The law officer specifically instructed the court that before it could find the accused’s belief was unreasonable it had to find beyond a reasonable doubt that his “belief was the result of gross indifference on his part.” This clarification of the standard of reasonableness distinguishes the present instruction from that in United States v Connell, supra, which is relied upon by the accused. There, the law officer told the court-martial that the ac*145cused’s belief was not reasonable if “it was the result of carelessness or fault” on his part. This definition of “reasonable” is patently wrong. While there were other proper instructions on the degree of carelessness constituting “dishonor,” there was no correction of the erroneous instruction. We concluded, therefore, there was a fair risk that the court-martial was confused as to the proper standard upon which to predicate a finding of guilty. See also United States v Alberico, 7 USCMA 757, 23 CMR 221. No similar risk is present in this ease. Considered as a whole, the instruction is not misleading. The law officer specifically narrowed the scope of the phrase to accord with the requirements of proof of the offense charged. We had a somewhat similar situation before us in the Bergen case, supra. What we said there may be appropriately repeated here.
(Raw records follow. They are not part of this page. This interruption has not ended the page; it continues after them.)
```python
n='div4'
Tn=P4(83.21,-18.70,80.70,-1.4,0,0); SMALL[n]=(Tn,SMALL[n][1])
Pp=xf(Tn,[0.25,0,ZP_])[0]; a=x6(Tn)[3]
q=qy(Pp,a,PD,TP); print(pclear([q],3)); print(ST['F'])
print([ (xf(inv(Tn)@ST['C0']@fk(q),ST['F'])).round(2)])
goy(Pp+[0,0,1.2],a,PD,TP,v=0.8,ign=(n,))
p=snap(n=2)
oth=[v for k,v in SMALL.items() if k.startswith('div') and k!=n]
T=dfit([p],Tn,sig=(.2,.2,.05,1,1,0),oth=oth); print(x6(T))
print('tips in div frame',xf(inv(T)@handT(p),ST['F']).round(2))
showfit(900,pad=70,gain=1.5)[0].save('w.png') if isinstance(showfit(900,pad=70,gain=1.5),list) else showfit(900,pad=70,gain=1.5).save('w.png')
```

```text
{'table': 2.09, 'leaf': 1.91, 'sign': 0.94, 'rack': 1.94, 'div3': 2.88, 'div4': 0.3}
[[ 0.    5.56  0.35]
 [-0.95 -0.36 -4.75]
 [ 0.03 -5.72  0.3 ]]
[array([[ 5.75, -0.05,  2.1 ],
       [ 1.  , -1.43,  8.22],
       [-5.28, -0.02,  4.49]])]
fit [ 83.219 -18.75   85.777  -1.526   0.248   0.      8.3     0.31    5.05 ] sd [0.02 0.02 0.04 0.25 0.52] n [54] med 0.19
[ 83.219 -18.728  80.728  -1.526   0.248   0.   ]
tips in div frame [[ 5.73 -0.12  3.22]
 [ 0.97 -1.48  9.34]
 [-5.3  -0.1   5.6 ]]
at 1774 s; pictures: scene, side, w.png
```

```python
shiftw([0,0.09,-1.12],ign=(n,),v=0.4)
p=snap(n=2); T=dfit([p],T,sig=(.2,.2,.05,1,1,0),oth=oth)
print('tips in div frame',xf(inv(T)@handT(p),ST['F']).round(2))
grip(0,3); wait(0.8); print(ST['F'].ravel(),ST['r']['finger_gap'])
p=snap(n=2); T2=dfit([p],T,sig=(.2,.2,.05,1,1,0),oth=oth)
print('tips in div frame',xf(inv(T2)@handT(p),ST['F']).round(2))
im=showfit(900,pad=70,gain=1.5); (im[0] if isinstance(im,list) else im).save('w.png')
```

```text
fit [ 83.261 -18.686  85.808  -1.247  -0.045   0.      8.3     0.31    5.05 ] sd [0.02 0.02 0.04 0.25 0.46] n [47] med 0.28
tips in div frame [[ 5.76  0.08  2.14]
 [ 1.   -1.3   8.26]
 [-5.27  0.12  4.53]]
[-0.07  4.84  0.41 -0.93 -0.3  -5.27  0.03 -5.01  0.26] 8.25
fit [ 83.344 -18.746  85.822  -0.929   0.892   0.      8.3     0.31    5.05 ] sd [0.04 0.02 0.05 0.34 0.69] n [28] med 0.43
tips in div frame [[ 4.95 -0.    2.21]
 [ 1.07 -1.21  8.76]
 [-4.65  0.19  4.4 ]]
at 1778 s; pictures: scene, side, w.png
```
“. . . These instructions invite comparison with those in United States v Lampkins, 4 USCMA 31, 15 CMR 31, and in United States v Greenwood, supra. The Greenwood decision does not set out the erroneous instructions at length, but in an important particular it is almost identical with that which appears in our opinion in the Lampkins case. In each of those cases, the law officer stressed the existence of negligence as a permissible basis for conviction. He specifically advised the court in both that if the accused’s ignorance or mistake was ‘the result of carelessness or fault’ on the part of the accused, it was not a defense. No such accent appears here.
“Both before and after the reference to reasonableness, the law officer emphasized the fact that the court must find actual knowledge on the part of the accused of the presence of the stimulant in Fineberg’s drink. At no other point in the instructions is there even a suggestion that the court could return a finding of guilt upon constructive knowledge based upon the accused’s negligence. In our opinion, therefore, the law officer’s erroneous reference to the reasonableness of the accused’s ignorance did not mislead the court. Reasonably considered, it was ‘technically incorrect,’ but not prejudicial.”
The decision of the board of review is affirmed.